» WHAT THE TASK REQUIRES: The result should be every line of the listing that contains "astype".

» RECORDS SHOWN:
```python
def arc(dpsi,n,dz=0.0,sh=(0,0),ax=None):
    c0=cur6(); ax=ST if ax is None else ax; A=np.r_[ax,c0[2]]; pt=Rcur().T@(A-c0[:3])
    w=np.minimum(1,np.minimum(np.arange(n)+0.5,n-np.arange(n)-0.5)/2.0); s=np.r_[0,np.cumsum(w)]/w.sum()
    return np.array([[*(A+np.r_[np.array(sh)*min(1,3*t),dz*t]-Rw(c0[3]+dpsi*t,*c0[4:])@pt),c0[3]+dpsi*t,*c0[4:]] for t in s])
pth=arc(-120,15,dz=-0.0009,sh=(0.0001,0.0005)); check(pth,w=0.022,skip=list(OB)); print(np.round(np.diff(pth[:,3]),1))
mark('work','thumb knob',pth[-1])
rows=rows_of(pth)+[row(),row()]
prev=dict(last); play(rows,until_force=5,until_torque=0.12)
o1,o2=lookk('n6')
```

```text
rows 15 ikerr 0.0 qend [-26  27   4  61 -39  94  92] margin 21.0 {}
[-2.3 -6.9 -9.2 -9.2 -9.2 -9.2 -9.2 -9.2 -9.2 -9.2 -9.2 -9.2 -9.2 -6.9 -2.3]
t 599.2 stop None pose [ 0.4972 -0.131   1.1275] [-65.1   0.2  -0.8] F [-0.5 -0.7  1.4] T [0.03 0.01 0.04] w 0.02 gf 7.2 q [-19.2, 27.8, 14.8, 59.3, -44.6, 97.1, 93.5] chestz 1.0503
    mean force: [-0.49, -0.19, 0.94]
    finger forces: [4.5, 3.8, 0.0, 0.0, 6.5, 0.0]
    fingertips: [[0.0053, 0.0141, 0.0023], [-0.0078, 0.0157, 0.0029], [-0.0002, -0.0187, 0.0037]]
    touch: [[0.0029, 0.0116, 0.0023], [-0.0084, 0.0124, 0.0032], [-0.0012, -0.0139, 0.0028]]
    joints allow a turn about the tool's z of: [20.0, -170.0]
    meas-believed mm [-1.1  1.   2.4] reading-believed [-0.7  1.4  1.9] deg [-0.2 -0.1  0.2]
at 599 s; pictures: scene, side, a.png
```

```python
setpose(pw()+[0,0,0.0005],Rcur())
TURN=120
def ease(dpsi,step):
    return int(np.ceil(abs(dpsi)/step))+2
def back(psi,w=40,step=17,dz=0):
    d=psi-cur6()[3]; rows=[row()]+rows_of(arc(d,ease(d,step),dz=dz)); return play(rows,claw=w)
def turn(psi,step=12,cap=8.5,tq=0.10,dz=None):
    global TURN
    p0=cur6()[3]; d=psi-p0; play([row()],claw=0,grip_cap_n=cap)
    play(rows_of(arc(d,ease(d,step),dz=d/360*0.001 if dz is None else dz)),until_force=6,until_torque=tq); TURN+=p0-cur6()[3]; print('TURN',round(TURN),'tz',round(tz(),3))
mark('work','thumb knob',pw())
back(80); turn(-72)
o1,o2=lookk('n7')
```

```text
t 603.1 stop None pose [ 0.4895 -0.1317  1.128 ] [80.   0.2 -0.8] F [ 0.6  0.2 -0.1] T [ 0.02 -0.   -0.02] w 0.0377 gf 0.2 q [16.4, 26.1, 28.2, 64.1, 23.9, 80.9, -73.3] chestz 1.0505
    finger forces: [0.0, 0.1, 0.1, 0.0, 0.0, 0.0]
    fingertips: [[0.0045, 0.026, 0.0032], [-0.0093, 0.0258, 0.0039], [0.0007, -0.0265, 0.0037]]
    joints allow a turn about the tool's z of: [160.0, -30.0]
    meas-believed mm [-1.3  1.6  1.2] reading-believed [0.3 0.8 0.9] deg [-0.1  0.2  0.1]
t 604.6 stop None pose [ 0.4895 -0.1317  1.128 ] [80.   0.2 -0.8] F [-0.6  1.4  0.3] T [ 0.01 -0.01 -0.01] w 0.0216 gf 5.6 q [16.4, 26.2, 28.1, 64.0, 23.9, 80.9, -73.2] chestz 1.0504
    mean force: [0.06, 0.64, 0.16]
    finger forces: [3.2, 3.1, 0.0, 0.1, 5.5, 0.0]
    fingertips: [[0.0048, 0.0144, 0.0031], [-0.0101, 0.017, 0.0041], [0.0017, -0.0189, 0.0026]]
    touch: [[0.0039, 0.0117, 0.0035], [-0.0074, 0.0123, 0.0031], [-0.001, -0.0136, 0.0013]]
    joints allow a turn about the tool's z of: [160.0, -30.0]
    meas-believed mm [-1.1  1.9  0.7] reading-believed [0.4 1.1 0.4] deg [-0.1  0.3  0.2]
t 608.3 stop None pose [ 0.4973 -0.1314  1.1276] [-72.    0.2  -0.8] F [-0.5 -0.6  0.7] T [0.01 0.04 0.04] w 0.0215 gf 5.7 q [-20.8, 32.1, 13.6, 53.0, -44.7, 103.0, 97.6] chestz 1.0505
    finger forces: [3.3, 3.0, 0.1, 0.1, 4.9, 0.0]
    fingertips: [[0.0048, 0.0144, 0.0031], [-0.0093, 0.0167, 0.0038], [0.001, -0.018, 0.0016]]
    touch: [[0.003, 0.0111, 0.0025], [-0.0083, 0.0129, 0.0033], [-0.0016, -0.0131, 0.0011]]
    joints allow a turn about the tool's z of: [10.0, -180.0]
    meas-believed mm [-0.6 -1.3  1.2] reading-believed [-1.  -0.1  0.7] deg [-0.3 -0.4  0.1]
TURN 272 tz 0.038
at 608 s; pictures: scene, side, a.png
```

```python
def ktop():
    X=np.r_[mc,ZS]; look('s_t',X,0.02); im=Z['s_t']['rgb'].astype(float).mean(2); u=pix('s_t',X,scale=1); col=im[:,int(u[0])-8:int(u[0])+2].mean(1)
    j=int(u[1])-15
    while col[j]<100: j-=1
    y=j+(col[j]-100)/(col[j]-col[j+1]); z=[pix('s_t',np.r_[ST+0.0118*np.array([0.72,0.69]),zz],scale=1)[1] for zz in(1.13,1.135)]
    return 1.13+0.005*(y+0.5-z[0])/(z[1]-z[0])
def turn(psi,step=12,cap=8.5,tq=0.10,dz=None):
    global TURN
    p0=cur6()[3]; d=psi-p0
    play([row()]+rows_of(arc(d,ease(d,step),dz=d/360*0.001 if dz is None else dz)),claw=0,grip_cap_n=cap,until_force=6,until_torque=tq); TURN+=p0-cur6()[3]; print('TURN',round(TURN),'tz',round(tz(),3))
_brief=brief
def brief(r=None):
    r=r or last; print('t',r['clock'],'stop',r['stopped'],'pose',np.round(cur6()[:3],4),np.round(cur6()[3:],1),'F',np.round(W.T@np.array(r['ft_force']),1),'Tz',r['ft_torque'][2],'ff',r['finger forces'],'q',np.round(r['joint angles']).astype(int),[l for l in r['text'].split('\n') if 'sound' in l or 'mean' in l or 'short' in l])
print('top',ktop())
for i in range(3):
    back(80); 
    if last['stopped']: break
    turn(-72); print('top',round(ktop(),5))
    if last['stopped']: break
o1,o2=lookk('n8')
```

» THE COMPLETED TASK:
    X=np.r_[mc,ZS]; look('s_t',X,0.02); im=Z['s_t']['rgb'].astype(float).mean(2); u=pix('s_t',X,scale=1); col=im[:,int(u[0])-8:int(u[0])+2].mean(1)
    r=r or last; print('t',r['clock'],'stop',r['stopped'],'pose',np.round(cur6()[:3],4),np.round(cur6()[3:],1),'F',np.round(W.T@np.array(r['ft_force']),1),'Tz',r['ft_torque'][2],'ff',r['finger forces'],'q',np.round(r['joint angles']).astype(int),[l for l in r['text'].split('\n') if 'sound' in l or 'mean' in l or 'short' in l])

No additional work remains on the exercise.